Глава 9. Гестапо в действии
1 января 1945 года, г. Лиепая
Гауптштурмфюрер СС Рейнеке был назначен на должность заместителя начальника городского гестапо всего два месяца назад. А незадолго до этого, в сентябре 44-го, он был арестован и препровожден в специальный лагерь СС и полиции в Берлине, где находился под следствием несколько кошмарных для него недель. Арест был связан с «делом Коха» — бывшего коменданта концлагерей Бухенвальд, Майданек и Люблин. Штандартенфюрер СС Кох использовал свое служебное положение для личной наживы, грабя драгоценности заключенных и не сдавая их по описи в соответствующие органы Рейхсбанка. Таким образом, он совершил особо тяжкое государственное преступление, за что и понес впоследствии суровое наказание: был осужден судом СС к смертной казни. Вместе с Кохом по делу проходили несколько высокопоставленных офицеров СС — в том числе Ганс Рейнеке.
До ареста гауптштурмфюрер служил в Главном административно-хозяйственном управлении СС в Берлине, инспектором управленческой группы «D» (концентрационные лагеря). В ходе следствия выяснилось, что часть драгоценностей Кох передавал неким «высоким покровителям» в Берлине, а посредником в подобных операциях служил не кто иной, как Рейнеке. Впрочем, тот категорически все отрицал, а расследование по команде сверху вскоре было «спущено на тормозах» — в конце концов во всех смертных грехах обвинили одного Коха. За Рейнеке вступился начальник группы «D» и главный инспектор концлагерей обергруппенфюрер СС Рихард Глюкс (он занял этот пост в феврале 43-го после смерти небезызвестного Теодора Эйке). Вскоре после освобождения гауптштурмфюрера перевели в 4-е Управление и направили в Либаву (Как утверждали «злые языки»: «От греха подальше!..»)
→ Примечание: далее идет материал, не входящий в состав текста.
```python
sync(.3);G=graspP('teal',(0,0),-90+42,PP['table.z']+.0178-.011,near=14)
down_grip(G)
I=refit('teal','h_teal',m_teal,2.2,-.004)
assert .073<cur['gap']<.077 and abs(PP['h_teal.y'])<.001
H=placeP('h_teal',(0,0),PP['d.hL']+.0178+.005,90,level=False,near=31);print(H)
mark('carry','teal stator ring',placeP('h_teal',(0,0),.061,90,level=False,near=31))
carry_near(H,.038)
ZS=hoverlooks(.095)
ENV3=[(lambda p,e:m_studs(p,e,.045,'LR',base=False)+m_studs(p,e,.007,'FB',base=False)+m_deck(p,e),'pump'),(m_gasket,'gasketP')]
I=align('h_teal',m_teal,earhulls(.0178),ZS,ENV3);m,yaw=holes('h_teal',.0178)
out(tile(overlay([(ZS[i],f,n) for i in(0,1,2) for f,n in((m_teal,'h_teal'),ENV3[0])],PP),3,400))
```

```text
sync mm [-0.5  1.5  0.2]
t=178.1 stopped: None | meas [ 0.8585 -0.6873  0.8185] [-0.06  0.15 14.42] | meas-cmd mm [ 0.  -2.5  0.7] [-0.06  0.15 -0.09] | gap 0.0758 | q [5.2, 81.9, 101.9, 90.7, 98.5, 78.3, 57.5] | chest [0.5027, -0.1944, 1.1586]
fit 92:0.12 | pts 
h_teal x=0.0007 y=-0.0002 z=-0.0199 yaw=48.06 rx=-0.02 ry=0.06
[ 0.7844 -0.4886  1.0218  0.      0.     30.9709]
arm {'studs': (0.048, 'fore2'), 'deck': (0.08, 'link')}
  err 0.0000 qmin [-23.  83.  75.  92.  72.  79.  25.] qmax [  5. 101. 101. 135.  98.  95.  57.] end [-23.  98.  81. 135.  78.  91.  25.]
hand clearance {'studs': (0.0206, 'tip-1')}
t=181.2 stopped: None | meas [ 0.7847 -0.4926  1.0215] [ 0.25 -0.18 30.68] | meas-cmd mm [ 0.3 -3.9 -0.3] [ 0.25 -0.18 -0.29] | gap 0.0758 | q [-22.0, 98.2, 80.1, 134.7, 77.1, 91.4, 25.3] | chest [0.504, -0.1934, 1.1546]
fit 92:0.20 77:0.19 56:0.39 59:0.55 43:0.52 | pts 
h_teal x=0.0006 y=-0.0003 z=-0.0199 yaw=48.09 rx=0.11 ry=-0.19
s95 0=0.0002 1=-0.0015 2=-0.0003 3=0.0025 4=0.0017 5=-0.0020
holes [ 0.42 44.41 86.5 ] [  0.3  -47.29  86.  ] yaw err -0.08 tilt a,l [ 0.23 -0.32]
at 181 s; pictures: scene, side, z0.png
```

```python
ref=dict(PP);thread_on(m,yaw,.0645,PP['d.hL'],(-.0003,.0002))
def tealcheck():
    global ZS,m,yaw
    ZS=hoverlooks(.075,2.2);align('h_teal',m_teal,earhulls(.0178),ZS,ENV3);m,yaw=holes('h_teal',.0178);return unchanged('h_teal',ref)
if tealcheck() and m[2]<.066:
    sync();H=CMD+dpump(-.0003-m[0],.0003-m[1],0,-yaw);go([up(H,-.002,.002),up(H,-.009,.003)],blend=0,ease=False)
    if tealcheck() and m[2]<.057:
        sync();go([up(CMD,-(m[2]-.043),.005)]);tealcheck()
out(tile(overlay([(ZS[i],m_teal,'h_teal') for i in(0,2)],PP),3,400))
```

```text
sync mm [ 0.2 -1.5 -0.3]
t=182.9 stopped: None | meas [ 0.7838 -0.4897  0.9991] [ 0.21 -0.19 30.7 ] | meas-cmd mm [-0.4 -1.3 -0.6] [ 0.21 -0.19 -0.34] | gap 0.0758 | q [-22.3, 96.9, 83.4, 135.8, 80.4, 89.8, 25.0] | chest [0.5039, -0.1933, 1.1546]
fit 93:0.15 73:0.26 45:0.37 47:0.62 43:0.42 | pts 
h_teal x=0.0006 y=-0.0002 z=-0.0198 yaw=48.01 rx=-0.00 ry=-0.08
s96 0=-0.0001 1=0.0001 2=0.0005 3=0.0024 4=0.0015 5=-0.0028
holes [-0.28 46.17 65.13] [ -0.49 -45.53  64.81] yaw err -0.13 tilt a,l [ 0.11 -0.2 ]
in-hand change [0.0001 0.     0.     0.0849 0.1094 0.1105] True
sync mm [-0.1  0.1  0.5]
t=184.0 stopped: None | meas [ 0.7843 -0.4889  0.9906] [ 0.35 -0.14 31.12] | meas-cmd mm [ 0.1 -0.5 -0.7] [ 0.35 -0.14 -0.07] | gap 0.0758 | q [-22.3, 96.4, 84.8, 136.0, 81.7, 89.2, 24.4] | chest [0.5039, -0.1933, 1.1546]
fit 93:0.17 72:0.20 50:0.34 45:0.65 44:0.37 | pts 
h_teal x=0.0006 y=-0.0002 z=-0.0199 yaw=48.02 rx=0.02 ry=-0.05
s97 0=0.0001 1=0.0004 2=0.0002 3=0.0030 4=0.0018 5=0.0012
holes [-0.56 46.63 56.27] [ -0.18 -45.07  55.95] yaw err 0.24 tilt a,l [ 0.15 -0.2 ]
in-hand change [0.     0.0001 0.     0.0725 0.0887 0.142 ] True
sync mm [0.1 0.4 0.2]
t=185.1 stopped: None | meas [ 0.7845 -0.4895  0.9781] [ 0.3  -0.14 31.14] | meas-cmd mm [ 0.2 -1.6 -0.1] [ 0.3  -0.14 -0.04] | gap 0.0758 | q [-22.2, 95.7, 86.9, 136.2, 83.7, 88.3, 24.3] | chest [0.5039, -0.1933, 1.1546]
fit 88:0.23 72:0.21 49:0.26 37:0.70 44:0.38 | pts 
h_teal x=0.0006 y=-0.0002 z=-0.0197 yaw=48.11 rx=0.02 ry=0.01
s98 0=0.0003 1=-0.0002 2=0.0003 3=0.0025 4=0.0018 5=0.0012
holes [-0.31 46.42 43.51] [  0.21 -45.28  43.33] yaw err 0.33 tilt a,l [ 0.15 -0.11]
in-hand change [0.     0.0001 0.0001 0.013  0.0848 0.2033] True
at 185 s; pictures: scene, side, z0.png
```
Это могло показаться почти невероятным, но даже на исходе сорок четвертого в Третьем рейхе было немало «безнадежных» фанатиков, еще веривших в победу Германии. Одним из них был недалекий, но страшно самолюбивый Рейнеке. По прибытии в Лиепаю он поставил перед собой весьма амбициозную цель: полностью очистить город и прилегающие к нему районы от вражеской агентуры и подпольных диверсионно-террористических групп. Гауптштурмфюрер надеялся, что его старания рано или поздно заметят и по достоинству отметят в столице — в результате он снова возвратится в Берлин «на белом коне».